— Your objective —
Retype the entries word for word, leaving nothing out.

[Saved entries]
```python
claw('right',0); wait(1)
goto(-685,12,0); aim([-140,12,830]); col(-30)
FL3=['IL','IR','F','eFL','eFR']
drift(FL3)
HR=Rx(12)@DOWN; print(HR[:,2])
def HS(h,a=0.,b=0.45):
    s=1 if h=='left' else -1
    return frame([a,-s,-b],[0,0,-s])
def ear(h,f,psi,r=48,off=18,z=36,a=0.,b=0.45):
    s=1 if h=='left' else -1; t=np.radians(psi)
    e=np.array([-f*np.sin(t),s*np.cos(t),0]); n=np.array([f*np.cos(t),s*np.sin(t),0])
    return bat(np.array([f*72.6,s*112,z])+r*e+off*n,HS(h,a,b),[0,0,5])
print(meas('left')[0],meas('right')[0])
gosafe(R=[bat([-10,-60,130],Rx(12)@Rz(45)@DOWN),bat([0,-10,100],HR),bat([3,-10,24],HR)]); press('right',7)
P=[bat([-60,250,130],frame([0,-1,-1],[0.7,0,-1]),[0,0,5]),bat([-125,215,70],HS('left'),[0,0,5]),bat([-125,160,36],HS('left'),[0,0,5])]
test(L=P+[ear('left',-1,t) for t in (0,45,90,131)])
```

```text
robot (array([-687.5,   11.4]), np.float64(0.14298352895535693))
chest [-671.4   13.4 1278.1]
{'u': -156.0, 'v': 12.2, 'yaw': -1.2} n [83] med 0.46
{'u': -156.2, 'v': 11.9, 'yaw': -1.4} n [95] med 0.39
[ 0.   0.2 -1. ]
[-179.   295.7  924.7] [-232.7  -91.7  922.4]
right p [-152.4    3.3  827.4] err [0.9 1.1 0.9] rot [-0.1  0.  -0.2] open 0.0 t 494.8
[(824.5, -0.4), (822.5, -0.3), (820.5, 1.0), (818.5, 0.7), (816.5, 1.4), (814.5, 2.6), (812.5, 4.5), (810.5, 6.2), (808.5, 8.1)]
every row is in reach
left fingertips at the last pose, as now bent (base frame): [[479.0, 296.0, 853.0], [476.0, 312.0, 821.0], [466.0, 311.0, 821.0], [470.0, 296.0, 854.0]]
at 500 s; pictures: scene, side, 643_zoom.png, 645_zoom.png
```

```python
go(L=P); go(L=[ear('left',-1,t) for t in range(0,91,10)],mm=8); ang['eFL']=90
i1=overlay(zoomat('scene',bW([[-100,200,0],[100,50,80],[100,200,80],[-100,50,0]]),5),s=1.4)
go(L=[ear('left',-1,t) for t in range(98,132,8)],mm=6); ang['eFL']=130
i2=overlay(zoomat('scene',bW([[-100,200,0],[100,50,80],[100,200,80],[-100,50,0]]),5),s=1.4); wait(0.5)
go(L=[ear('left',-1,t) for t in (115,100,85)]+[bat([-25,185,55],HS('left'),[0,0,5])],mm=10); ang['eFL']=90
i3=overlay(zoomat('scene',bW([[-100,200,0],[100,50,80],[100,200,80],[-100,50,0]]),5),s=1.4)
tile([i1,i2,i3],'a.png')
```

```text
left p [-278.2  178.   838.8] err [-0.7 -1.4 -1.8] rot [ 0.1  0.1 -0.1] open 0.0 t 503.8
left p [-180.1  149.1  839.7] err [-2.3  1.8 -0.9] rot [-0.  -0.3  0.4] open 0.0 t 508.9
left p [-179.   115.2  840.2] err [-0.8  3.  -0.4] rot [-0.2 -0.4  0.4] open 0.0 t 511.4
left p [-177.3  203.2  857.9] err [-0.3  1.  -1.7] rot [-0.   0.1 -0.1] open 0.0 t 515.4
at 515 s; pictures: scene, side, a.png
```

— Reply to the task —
```python
claw('right',0); wait(1)
goto(-685,12,0); aim([-140,12,830]); col(-30)
FL3=['IL','IR','F','eFL','eFR']
drift(FL3)
HR=Rx(12)@DOWN; print(HR[:,2])
def HS(h,a=0.,b=0.45):
    s=1 if h=='left' else -1
    return frame([a,-s,-b],[0,0,-s])
def ear(h,f,psi,r=48,off=18,z=36,a=0.,b=0.45):
    s=1 if h=='left' else -1; t=np.radians(psi)
    e=np.array([-f*np.sin(t),s*np.cos(t),0]); n=np.array([f*np.cos(t),s*np.sin(t),0])
    return bat(np.array([f*72.6,s*112,z])+r*e+off*n,HS(h,a,b),[0,0,5])
print(meas('left')[0],meas('right')[0])
gosafe(R=[bat([-10,-60,130],Rx(12)@Rz(45)@DOWN),bat([0,-10,100],HR),bat([3,-10,24],HR)]); press('right',7)
P=[bat([-60,250,130],frame([0,-1,-1],[0.7,0,-1]),[0,0,5]),bat([-125,215,70],HS('left'),[0,0,5]),bat([-125,160,36],HS('left'),[0,0,5])]
test(L=P+[ear('left',-1,t) for t in (0,45,90,131)])
```

```text
robot (array([-687.5,   11.4]), np.float64(0.14298352895535693))
chest [-671.4   13.4 1278.1]
{'u': -156.0, 'v': 12.2, 'yaw': -1.2} n [83] med 0.46
{'u': -156.2, 'v': 11.9, 'yaw': -1.4} n [95] med 0.39
[ 0.   0.2 -1. ]
[-179.   295.7  924.7] [-232.7  -91.7  922.4]
right p [-152.4    3.3  827.4] err [0.9 1.1 0.9] rot [-0.1  0.  -0.2] open 0.0 t 494.8
[(824.5, -0.4), (822.5, -0.3), (820.5, 1.0), (818.5, 0.7), (816.5, 1.4), (814.5, 2.6), (812.5, 4.5), (810.5, 6.2), (808.5, 8.1)]
every row is in reach
left fingertips at the last pose, as now bent (base frame): [[479.0, 296.0, 853.0], [476.0, 312.0, 821.0], [466.0, 311.0, 821.0], [470.0, 296.0, 854.0]]
at 500 s; pictures: scene, side, 643_zoom.png, 645_zoom.png
```

```python
go(L=P); go(L=[ear('left',-1,t) for t in range(0,91,10)],mm=8); ang['eFL']=90
i1=overlay(zoomat('scene',bW([[-100,200,0],[100,50,80],[100,200,80],[-100,50,0]]),5),s=1.4)
go(L=[ear('left',-1,t) for t in range(98,132,8)],mm=6); ang['eFL']=130
i2=overlay(zoomat('scene',bW([[-100,200,0],[100,50,80],[100,200,80],[-100,50,0]]),5),s=1.4); wait(0.5)
go(L=[ear('left',-1,t) for t in (115,100,85)]+[bat([-25,185,55],HS('left'),[0,0,5])],mm=10); ang['eFL']=90
i3=overlay(zoomat('scene',bW([[-100,200,0],[100,50,80],[100,200,80],[-100,50,0]]),5),s=1.4)
tile([i1,i2,i3],'a.png')
```

```text
left p [-278.2  178.   838.8] err [-0.7 -1.4 -1.8] rot [ 0.1  0.1 -0.1] open 0.0 t 503.8
left p [-180.1  149.1  839.7] err [-2.3  1.8 -0.9] rot [-0.  -0.3  0.4] open 0.0 t 508.9
left p [-179.   115.2  840.2] err [-0.8  3.  -0.4] rot [-0.2 -0.4  0.4] open 0.0 t 511.4
left p [-177.3  203.2  857.9] err [-0.3  1.  -1.7] rot [-0.   0.1 -0.1] open 0.0 t 515.4
at 515 s; pictures: scene, side, a.png
```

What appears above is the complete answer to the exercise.